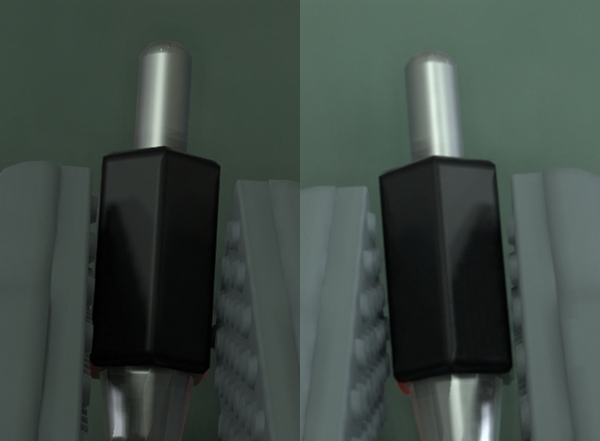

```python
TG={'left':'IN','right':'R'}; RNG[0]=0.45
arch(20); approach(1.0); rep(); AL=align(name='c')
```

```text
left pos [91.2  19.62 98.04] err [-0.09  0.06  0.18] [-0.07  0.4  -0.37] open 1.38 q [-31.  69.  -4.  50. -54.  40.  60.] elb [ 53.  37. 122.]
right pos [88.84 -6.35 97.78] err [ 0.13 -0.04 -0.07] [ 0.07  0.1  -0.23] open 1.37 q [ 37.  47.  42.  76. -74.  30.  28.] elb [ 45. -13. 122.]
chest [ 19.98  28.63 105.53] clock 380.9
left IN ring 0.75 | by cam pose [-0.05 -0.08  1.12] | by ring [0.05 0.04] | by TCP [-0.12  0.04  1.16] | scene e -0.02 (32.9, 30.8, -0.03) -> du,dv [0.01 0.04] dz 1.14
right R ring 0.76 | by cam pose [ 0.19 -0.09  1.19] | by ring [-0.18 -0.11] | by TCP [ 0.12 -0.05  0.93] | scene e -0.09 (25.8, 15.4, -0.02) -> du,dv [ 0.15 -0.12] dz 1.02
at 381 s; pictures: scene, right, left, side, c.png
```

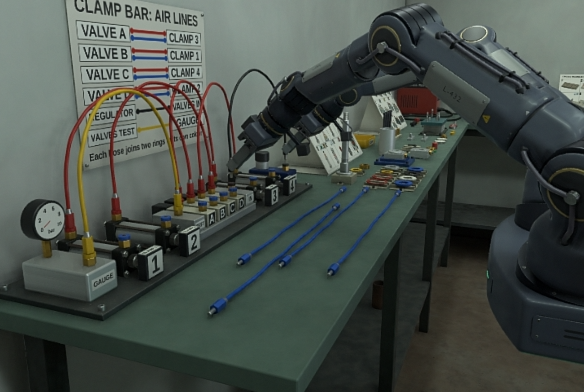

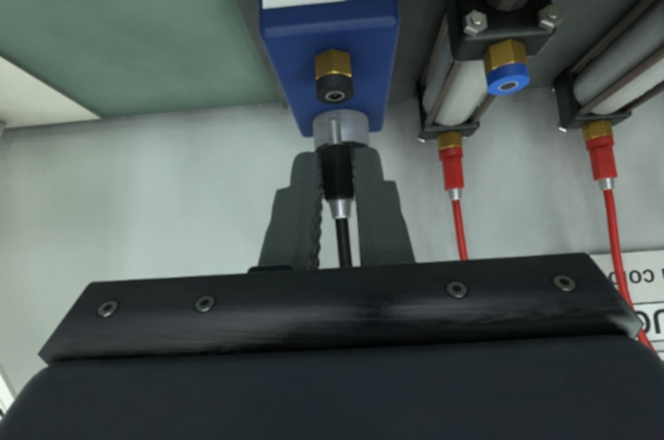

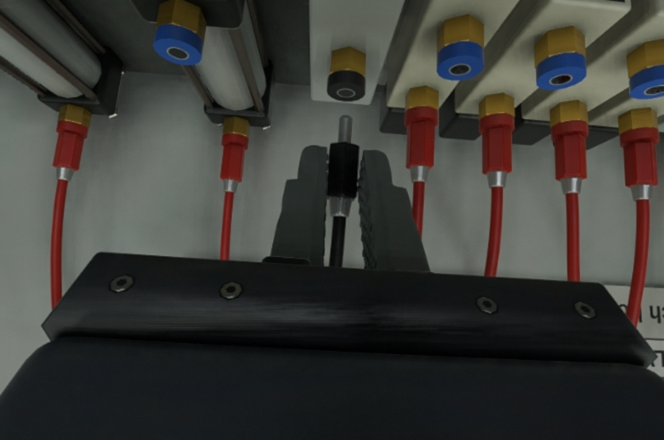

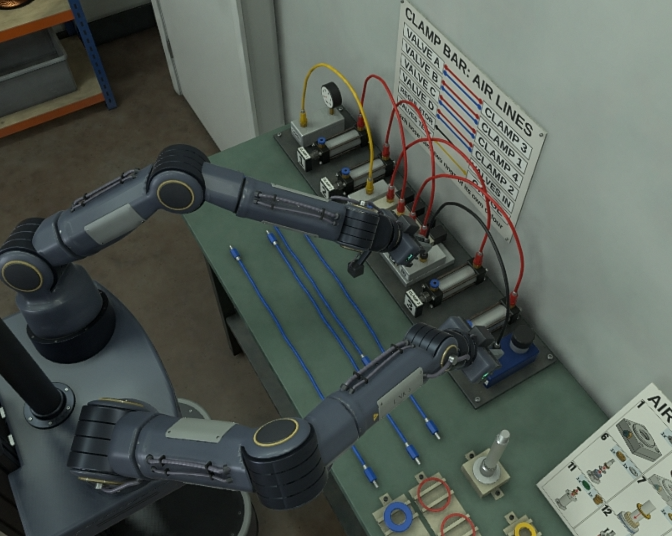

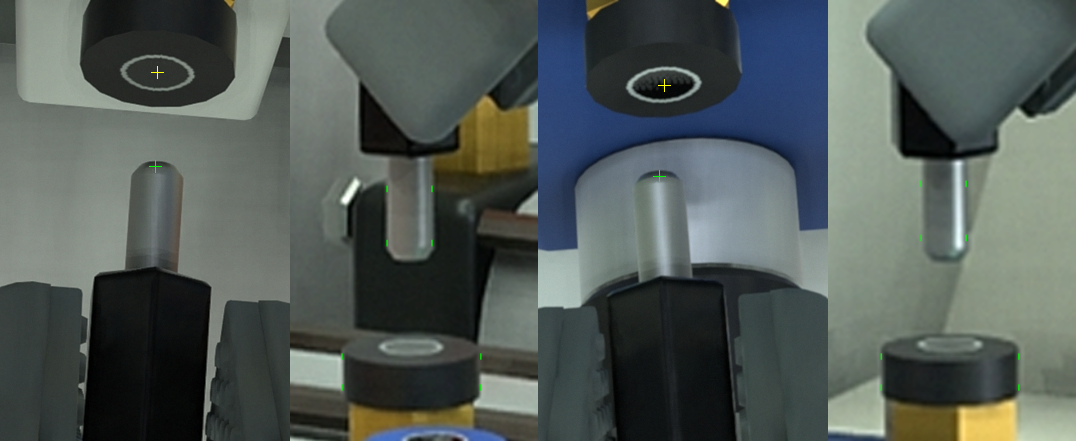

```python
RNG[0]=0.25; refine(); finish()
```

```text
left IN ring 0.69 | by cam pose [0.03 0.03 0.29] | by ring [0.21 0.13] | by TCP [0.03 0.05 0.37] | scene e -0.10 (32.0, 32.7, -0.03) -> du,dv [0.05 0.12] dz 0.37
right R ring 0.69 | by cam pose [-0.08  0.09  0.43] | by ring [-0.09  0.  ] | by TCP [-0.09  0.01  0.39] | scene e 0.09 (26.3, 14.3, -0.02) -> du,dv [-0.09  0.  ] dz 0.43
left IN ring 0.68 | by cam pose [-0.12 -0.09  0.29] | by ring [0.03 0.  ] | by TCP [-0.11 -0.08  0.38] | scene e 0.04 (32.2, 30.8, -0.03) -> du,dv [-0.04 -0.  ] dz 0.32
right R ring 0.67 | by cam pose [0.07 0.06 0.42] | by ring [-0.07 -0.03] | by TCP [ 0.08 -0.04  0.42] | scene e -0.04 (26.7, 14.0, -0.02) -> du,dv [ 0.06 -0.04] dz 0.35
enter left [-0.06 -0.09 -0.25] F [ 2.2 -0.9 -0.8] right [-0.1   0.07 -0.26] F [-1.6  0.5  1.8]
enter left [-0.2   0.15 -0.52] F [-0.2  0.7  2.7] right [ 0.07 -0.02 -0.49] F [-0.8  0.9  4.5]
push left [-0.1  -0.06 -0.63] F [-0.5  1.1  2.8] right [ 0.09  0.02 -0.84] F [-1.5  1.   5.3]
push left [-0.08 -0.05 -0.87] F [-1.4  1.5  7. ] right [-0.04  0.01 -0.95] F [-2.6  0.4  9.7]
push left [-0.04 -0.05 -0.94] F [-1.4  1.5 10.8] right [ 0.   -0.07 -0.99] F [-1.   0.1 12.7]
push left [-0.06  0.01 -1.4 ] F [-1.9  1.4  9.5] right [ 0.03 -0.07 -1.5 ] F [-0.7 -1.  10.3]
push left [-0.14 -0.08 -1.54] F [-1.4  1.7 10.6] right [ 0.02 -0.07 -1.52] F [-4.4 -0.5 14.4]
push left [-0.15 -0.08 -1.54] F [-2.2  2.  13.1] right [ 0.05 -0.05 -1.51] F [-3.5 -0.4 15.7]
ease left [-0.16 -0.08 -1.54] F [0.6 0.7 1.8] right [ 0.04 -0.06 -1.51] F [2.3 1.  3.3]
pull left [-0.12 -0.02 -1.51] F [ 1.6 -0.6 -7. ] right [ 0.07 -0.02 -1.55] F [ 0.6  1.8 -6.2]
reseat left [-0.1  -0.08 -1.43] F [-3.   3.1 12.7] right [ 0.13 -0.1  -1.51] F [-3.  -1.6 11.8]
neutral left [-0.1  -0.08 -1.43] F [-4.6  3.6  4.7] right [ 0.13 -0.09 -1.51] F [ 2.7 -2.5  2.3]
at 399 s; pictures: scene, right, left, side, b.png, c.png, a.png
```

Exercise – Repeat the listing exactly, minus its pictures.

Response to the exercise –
```python
TG={'left':'IN','right':'R'}; RNG[0]=0.45
arch(20); approach(1.0); rep(); AL=align(name='c')
```

```text
left pos [91.2  19.62 98.04] err [-0.09  0.06  0.18] [-0.07  0.4  -0.37] open 1.38 q [-31.  69.  -4.  50. -54.  40.  60.] elb [ 53.  37. 122.]
right pos [88.84 -6.35 97.78] err [ 0.13 -0.04 -0.07] [ 0.07  0.1  -0.23] open 1.37 q [ 37.  47.  42.  76. -74.  30.  28.] elb [ 45. -13. 122.]
chest [ 19.98  28.63 105.53] clock 380.9
left IN ring 0.75 | by cam pose [-0.05 -0.08  1.12] | by ring [0.05 0.04] | by TCP [-0.12  0.04  1.16] | scene e -0.02 (32.9, 30.8, -0.03) -> du,dv [0.01 0.04] dz 1.14
right R ring 0.76 | by cam pose [ 0.19 -0.09  1.19] | by ring [-0.18 -0.11] | by TCP [ 0.12 -0.05  0.93] | scene e -0.09 (25.8, 15.4, -0.02) -> du,dv [ 0.15 -0.12] dz 1.02
at 381 s; pictures: scene, right, left, side, c.png
```






```python
RNG[0]=0.25; refine(); finish()
```

```text
left IN ring 0.69 | by cam pose [0.03 0.03 0.29] | by ring [0.21 0.13] | by TCP [0.03 0.05 0.37] | scene e -0.10 (32.0, 32.7, -0.03) -> du,dv [0.05 0.12] dz 0.37
right R ring 0.69 | by cam pose [-0.08  0.09  0.43] | by ring [-0.09  0.  ] | by TCP [-0.09  0.01  0.39] | scene e 0.09 (26.3, 14.3, -0.02) -> du,dv [-0.09  0.  ] dz 0.43
left IN ring 0.68 | by cam pose [-0.12 -0.09  0.29] | by ring [0.03 0.  ] | by TCP [-0.11 -0.08  0.38] | scene e 0.04 (32.2, 30.8, -0.03) -> du,dv [-0.04 -0.  ] dz 0.32
right R ring 0.67 | by cam pose [0.07 0.06 0.42] | by ring [-0.07 -0.03] | by TCP [ 0.08 -0.04  0.42] | scene e -0.04 (26.7, 14.0, -0.02) -> du,dv [ 0.06 -0.04] dz 0.35
enter left [-0.06 -0.09 -0.25] F [ 2.2 -0.9 -0.8] right [-0.1   0.07 -0.26] F [-1.6  0.5  1.8]
enter left [-0.2   0.15 -0.52] F [-0.2  0.7  2.7] right [ 0.07 -0.02 -0.49] F [-0.8  0.9  4.5]
push left [-0.1  -0.06 -0.63] F [-0.5  1.1  2.8] right [ 0.09  0.02 -0.84] F [-1.5  1.   5.3]
push left [-0.08 -0.05 -0.87] F [-1.4  1.5  7. ] right [-0.04  0.01 -0.95] F [-2.6  0.4  9.7]
push left [-0.04 -0.05 -0.94] F [-1.4  1.5 10.8] right [ 0.   -0.07 -0.99] F [-1.   0.1 12.7]
push left [-0.06  0.01 -1.4 ] F [-1.9  1.4  9.5] right [ 0.03 -0.07 -1.5 ] F [-0.7 -1.  10.3]
push left [-0.14 -0.08 -1.54] F [-1.4  1.7 10.6] right [ 0.02 -0.07 -1.52] F [-4.4 -0.5 14.4]
push left [-0.15 -0.08 -1.54] F [-2.2  2.  13.1] right [ 0.05 -0.05 -1.51] F [-3.5 -0.4 15.7]
ease left [-0.16 -0.08 -1.54] F [0.6 0.7 1.8] right [ 0.04 -0.06 -1.51] F [2.3 1.  3.3]
pull left [-0.12 -0.02 -1.51] F [ 1.6 -0.6 -7. ] right [ 0.07 -0.02 -1.55] F [ 0.6  1.8 -6.2]
reseat left [-0.1  -0.08 -1.43] F [-3.   3.1 12.7] right [ 0.13 -0.1  -1.51] F [-3.  -1.6 11.8]
neutral left [-0.1  -0.08 -1.43] F [-4.6  3.6  4.7] right [ 0.13 -0.09 -1.51] F [ 2.7 -2.5  2.3]
at 399 s; pictures: scene, right, left, side, b.png, c.png, a.png
```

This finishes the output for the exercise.